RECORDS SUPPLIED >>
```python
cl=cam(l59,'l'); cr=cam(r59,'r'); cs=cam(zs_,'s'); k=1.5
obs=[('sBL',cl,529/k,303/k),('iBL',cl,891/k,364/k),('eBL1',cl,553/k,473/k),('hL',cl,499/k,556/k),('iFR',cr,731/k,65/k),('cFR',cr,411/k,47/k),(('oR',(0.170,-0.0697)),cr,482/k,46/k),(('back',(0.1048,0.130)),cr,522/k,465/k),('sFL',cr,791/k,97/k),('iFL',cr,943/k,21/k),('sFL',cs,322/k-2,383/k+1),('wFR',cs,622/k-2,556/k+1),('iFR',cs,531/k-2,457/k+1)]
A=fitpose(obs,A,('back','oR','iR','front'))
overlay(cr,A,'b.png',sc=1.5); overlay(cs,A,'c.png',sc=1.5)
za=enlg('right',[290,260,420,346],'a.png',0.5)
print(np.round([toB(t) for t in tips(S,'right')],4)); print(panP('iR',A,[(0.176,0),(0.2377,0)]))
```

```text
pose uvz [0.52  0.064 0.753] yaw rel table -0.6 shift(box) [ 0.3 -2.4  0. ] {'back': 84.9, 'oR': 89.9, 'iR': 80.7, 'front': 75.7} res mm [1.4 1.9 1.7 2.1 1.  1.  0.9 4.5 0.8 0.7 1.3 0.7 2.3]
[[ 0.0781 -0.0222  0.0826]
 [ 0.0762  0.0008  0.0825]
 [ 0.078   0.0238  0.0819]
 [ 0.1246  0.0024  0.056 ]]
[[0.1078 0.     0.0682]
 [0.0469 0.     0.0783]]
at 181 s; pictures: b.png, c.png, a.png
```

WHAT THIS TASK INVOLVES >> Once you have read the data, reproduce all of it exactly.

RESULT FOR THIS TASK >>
```python
cl=cam(l59,'l'); cr=cam(r59,'r'); cs=cam(zs_,'s'); k=1.5
obs=[('sBL',cl,529/k,303/k),('iBL',cl,891/k,364/k),('eBL1',cl,553/k,473/k),('hL',cl,499/k,556/k),('iFR',cr,731/k,65/k),('cFR',cr,411/k,47/k),(('oR',(0.170,-0.0697)),cr,482/k,46/k),(('back',(0.1048,0.130)),cr,522/k,465/k),('sFL',cr,791/k,97/k),('iFL',cr,943/k,21/k),('sFL',cs,322/k-2,383/k+1),('wFR',cs,622/k-2,556/k+1),('iFR',cs,531/k-2,457/k+1)]
A=fitpose(obs,A,('back','oR','iR','front'))
overlay(cr,A,'b.png',sc=1.5); overlay(cs,A,'c.png',sc=1.5)
za=enlg('right',[290,260,420,346],'a.png',0.5)
print(np.round([toB(t) for t in tips(S,'right')],4)); print(panP('iR',A,[(0.176,0),(0.2377,0)]))
```

```text
pose uvz [0.52  0.064 0.753] yaw rel table -0.6 shift(box) [ 0.3 -2.4  0. ] {'back': 84.9, 'oR': 89.9, 'iR': 80.7, 'front': 75.7} res mm [1.4 1.9 1.7 2.1 1.  1.  0.9 4.5 0.8 0.7 1.3 0.7 2.3]
[[ 0.0781 -0.0222  0.0826]
 [ 0.0762  0.0008  0.0825]
 [ 0.078   0.0238  0.0819]
 [ 0.1246  0.0024  0.056 ]]
[[0.1078 0.     0.0682]
 [0.0469 0.     0.0783]]
at 181 s; pictures: b.png, c.png, a.png
```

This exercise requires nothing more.